За ним вышла седовласая женщина, одетая так, как одеваются милые бабушки. Она прижимала к груди младенца, а за собой вела небольшую вереницу детей постарше. Все держались за руки.
Брэдли вывел их вниз и на улицу. Баттерс тут же подскочил, чтобы забрать младенца, и старушка отдала его с благодарным кивком и признательной улыбкой.
Не дожидаясь моего приказа, волки незамедлительно окружили малышей.

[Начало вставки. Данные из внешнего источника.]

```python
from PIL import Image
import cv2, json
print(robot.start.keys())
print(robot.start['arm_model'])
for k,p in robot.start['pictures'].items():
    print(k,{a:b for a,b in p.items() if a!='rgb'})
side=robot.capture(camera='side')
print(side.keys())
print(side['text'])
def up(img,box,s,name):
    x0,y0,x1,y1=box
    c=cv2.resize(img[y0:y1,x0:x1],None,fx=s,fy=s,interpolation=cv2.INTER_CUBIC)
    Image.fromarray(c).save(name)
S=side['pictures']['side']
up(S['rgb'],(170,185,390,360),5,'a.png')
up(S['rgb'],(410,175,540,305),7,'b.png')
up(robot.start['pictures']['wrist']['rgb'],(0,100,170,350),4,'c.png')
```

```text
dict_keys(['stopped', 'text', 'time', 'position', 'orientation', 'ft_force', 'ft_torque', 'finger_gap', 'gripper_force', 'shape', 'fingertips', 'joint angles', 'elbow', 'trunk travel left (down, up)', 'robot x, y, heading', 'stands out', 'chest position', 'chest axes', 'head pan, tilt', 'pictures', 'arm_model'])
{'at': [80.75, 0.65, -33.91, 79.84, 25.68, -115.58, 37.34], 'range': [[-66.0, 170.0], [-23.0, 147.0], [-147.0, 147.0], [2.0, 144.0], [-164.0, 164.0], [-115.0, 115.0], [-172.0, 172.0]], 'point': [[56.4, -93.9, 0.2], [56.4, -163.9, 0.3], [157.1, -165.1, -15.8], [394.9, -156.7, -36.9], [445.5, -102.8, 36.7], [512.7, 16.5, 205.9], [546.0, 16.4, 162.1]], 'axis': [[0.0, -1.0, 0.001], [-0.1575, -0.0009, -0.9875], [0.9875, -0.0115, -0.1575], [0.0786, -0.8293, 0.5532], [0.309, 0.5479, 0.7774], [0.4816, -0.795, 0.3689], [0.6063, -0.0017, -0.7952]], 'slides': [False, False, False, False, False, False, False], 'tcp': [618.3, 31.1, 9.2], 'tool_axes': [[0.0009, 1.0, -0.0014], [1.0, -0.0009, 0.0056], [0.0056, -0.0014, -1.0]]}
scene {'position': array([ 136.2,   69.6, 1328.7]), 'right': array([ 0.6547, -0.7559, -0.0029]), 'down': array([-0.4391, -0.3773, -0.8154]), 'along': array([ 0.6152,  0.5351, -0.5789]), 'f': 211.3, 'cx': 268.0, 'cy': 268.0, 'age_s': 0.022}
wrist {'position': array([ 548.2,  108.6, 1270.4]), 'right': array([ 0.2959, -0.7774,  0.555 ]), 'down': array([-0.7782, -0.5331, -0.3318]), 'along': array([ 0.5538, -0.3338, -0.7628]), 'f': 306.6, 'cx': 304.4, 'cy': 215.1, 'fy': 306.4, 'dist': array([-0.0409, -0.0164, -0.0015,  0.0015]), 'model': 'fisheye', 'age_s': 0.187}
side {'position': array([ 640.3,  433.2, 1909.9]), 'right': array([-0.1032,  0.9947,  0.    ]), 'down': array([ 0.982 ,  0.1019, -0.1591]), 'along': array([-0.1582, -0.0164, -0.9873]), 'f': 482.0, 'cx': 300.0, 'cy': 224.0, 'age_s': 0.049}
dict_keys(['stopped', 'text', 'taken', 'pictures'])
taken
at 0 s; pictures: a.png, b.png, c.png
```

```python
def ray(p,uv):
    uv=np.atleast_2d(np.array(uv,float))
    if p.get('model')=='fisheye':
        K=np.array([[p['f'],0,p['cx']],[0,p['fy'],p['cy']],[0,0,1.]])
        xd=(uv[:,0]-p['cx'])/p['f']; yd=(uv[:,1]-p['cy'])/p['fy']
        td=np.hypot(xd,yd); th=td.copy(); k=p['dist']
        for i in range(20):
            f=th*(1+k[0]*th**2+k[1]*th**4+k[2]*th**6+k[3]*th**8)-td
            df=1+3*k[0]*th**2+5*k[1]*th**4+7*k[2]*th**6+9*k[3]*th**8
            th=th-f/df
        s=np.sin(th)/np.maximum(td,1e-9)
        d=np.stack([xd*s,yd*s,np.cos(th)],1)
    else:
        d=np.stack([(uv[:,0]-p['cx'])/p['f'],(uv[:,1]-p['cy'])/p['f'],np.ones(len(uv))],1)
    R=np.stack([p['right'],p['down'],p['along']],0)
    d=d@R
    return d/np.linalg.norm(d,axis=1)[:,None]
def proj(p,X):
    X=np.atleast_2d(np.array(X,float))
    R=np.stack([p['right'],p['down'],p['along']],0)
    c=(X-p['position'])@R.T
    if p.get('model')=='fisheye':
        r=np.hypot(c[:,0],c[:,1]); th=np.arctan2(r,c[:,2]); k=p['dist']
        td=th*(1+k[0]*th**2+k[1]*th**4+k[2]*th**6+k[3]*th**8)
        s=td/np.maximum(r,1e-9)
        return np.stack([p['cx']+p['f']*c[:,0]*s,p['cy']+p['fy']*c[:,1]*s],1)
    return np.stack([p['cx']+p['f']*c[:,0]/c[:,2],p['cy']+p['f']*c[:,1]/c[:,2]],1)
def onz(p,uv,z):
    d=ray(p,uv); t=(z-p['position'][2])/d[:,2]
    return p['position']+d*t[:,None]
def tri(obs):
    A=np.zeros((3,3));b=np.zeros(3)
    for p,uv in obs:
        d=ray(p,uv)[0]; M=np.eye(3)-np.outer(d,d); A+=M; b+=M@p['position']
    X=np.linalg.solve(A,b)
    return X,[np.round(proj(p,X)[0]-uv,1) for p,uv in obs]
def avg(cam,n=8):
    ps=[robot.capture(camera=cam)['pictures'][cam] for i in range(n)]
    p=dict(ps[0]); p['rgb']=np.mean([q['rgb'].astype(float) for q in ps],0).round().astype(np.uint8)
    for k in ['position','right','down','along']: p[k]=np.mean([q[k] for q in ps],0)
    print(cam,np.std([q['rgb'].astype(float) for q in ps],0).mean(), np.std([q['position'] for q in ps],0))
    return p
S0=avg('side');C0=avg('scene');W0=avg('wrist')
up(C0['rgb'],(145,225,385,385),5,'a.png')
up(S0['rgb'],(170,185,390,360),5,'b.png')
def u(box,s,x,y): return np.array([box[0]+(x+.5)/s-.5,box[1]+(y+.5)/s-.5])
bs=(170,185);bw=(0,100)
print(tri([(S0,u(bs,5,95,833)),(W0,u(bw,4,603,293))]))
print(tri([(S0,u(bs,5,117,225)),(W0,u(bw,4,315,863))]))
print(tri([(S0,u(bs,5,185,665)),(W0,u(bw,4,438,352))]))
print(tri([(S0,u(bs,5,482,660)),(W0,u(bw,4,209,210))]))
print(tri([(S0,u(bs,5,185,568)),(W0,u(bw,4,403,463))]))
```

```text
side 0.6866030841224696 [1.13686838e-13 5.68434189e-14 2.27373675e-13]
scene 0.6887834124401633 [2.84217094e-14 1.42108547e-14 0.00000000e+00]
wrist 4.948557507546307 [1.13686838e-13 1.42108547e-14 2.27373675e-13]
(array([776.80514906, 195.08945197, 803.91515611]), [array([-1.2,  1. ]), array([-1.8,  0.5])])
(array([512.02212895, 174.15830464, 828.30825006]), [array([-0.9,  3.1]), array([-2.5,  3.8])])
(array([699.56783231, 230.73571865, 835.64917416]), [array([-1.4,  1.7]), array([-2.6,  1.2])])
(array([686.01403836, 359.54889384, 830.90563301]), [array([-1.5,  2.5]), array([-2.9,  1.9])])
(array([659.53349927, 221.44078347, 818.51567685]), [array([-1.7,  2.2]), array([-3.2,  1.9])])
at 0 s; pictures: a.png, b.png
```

И принялись вилять хвостами, весело переступать с лапы на лапу и вести себя примерно как взрослые, когда те сюсюкаются с детьми и щиплют их за щечки, – разве что в волчьем эквиваленте. Детвора мигом пришла в восторг от миленьких песиков. В то время как миленькие песики старались расположиться так, чтобы их мохнатые тела закрыли детей от наиболее кошмарных следов побоища.
Они чувствовали то же, что и я. Что на такое никому не надо смотреть. А те, кто уже насмотрелся… При случае мы старательно оберегаем невинные души от этих незримых ран.
Я догнал Брэдли, без видимых усилий несшего собственный вес и еще две ноши.
– Эти волки – отличные ребята. Пойдут с вами, помогут вывести детей. Два квартала на юг, в Миллениум-парк. Возле павильона дежурят добровольцы. Скажете, что чародей прислал вас к Сане. Он русский, здоровенный чернокожий парень. Передайте, что я велел обеспечить вам сопровождение.
– Юг, павильон, Саня, я от чародея, вывести детей, – подтвердил Брэдли и оглядел волков. – Они за нас?
– Ага, – сказал я.
Он глотнул воздуха, стиснул зубы и кивнул:
– Ясно.
– Вот и молодец, – похвалил я. – Неплохо держитесь.
– Нет, – сказал Брэдли, не сбиваясь с шага. – Это не так.
– Значит, у вас весьма продуктивная истерика, – заметил я. – Продолжайте истерить.
Пару секунд Брэдли смотрел на меня, а затем усмехнулся – надтреснуто, словно кашлянул, но это был настоящий смех. Пошевелил толстым широким плечом, устраивая Рудольфа поудобнее – тот протестующе застонал, но внимать ему мы не стали, – и пошел себе дальше.
– Баттерс, – сказал я, замедляя ход, чтобы оказаться рядом с маленьким Рыцарем.
– Это же дети, Гарри. – Он показал мне рукоятку Фиделаккиуса, которую держал в свободной от младенца руке. – Я не дам их в обиду.
Я сжал его плечо.
И земля дрогнула.
Мы изумленно переглянулись, и я сказал:
– Уводи их, быстро!
– Гарри! – крикнула из-за спины Мёрфи.
Земля дрогнула снова.
Брэдли запнулся и упал. При этом сгруппировался так, чтобы защитить своим телом девочку, и это, боюсь, означало, что Рудольф принял удар на себя. Бедняга. Кобуру Брэдли не застегнул, и выпавший пистолет зацокал по бетону.
Я развернулся, пошире расставив ноги для равновесия, и две кометы пронеслись ко мне по спасительной спирали с расстояния в полквартала, в то время как треклятый йотун, которого я уже видел, избитый, окровавленный и разъяренный, пытался достать их топором.
– Милорд! – возвестил Тук-Тук. – Я вступил в бой с врагом!
Топор едва не рассек генерал-майора напополам, но в последнее мгновение в Тука врезалась вторая комета по имени Лакуна, и оба отлетели в сторону, а оружие прошло мимо.
– Не зевай, дурак! – заорала Лакуна.
Йотун заметил нас и сменил стойку. По-серферски расставив ноги, он вонзил топор в дорожное покрытие и потянул его за собой, словно какой-то чудовищный плуг, с оглушительным грохотом вспарывая и бетон, и асфальтовое покрытие, чтобы замедлить могучую инерцию…
…И развернуться в нашу сторону.
Земля дрожала от одного его присутствия, и ничего хорошего это не предвещало.